A organização humanitária mostra os sinais de “limpeza étnica”  na combinação das ações de Israel. Ao mesmo tempo que destruiu a infraestrutura de saúde de Gaza, Israel  aumentou as dificuldades para que pessoas que precisam de atenção médica pudessem sair. Durante o fechamento da passagem de Rafah, Israel autorizou  a retirada de 229 pacientes, o equivalente a 1,6% dos que necessitavam sair para receber cuidados.

“Há mais de um ano que as nossas equipas médicas em Gaza testemunham uma campanha implacável das forças israelitas, marcada por destruição maciça, devastação e desumanização”, diz o secretário-geral da MSF.

“Os palestinos foram mortos em casa e nas camas dos hospitais. Foram forçados a deslocar-se uma e outra vez para áreas que não são seguras nem saudáveis. As pessoas não conseguem encontrar nem mesmo o mais básico, como comida, água limpa, medicamentos e sabão, sob um cerco e bloqueio punitivos”, prossegue Christopher Lockyear.

Países tem de pressionar por cessar-fogo

O informe dos MSF insta todos os países, sobretudo os principais aliados de Israel, a porem fim ao seu apoio incondicional a esse país e a cumprirem sua obrigação de impedir o genocídio em Gaza.

O documento lembra que em janeiro, o Tribunal Internacional de Justiça ordenou que Israel permitisse urgentemente a assistência humanitária aos palestinos. E que o país não só não permitiu, como continuou a bombardear ativamente tanto civis palestinos como o MSF e outras organizações humanitárias que prestam assistência em Gaza.

Os MSF pedem um cessar-fogo imediato e sustentado em Gaza, destacam a vital importância da pressão internacional para isso e lembram que mesmo com o fim da guerra, remediar a destruição do enclave será um desafio gigantesco.

Impactos durarão gerações

Os impactos de longo prazo da agressão israelense não têm precedentes, afirma o informe.
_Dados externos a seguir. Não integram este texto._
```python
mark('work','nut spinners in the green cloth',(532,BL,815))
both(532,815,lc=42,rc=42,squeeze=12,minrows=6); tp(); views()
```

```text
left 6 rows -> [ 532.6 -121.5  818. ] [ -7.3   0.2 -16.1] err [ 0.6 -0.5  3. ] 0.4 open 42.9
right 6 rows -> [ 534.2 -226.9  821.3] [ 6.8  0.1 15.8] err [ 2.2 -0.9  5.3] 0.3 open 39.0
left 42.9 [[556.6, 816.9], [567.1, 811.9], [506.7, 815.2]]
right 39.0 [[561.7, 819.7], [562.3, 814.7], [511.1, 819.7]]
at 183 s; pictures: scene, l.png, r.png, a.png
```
Além do alto número de amputados, há muitos feridos com alto risco de infecções amputações e deficiências permanentes.

“O custo físico e mental cumulativos da violência extrema, da perda de familiares e casas, das repetidas deslocações forçadas e das condições de vida desumanas vão deixar cicatrizes em gerações”, frisa a ONG.
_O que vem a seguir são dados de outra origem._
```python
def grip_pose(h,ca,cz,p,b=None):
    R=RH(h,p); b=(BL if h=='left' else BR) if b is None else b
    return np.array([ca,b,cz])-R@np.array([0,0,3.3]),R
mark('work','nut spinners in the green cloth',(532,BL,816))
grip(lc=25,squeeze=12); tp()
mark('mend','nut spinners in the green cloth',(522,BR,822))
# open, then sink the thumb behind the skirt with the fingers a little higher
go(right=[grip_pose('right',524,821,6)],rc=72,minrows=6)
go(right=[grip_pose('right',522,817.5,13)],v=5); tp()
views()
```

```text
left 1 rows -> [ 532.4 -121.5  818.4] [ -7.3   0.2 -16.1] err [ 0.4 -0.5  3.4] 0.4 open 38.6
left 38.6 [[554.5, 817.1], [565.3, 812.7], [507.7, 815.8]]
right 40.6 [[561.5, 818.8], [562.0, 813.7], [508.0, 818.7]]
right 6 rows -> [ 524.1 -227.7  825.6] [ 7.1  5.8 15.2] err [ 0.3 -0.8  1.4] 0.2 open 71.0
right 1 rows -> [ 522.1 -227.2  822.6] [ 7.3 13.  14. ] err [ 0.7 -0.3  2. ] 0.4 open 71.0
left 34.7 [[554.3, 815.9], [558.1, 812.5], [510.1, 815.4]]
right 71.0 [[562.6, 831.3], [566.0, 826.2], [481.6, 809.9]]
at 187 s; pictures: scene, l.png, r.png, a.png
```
Mais 77 mortos nas últimas  24 horas

Pelo menos 77 palestinos foram mortos e 174 ficaram feridos em ataques israelenses em Gaza nas últimas 24 horas de acordo com a última atualização diária do Ministério da Saúde, informa a agência de notícias Aljazeera. Só na cidade de Gaza foram atingidas duas escolas que, como a maioria, serviam de abrigo para palestinos deslocados.
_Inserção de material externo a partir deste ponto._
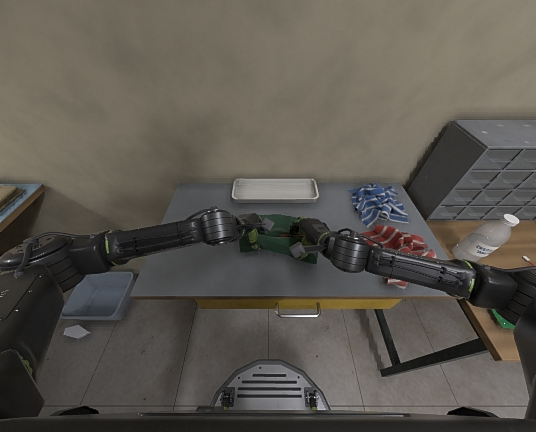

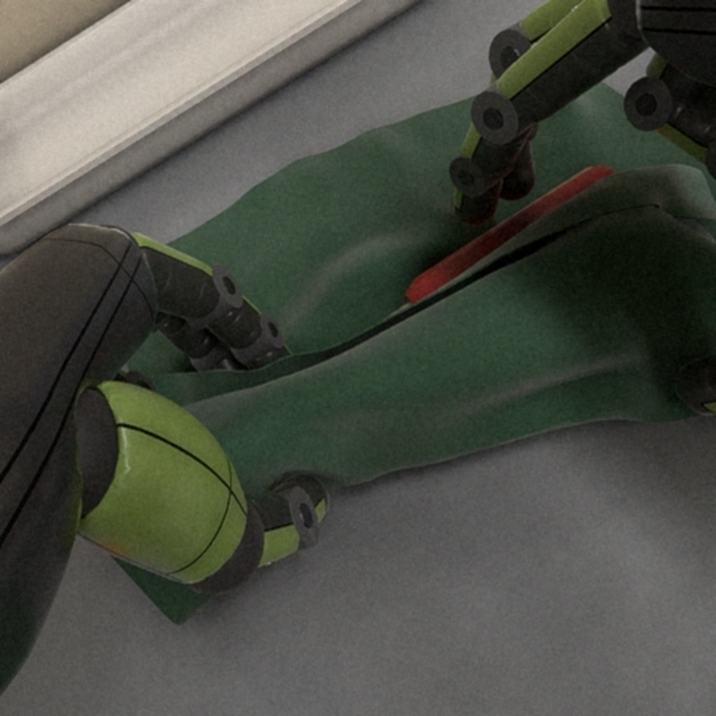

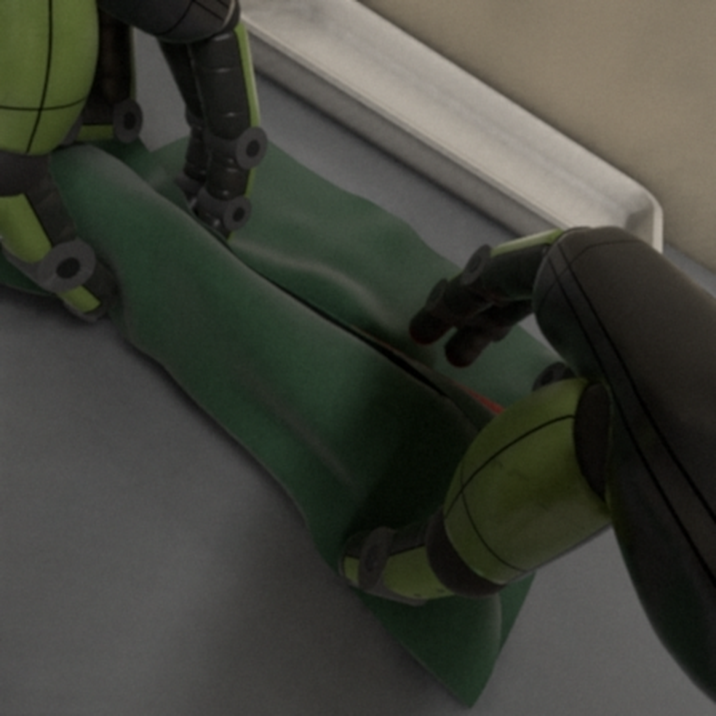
Na cidade de Beit Lahya, que fica dentro da parte norte sitiada, o Hospital Kamal Adwan sofreu mais dois ataques. Um drone disparou contra o hospital e a artilharia israelense alvejou seu portão.

O ex-ministro de Defesa de Israel, Avigdor Lieberman disse ao jornal Israel Hayom que o governo “fechar a passagem” de Israel para Gaza. “Deixe-os sufocar. O exército deve permancer com total liberdade operacional (em Gaza)”, disse.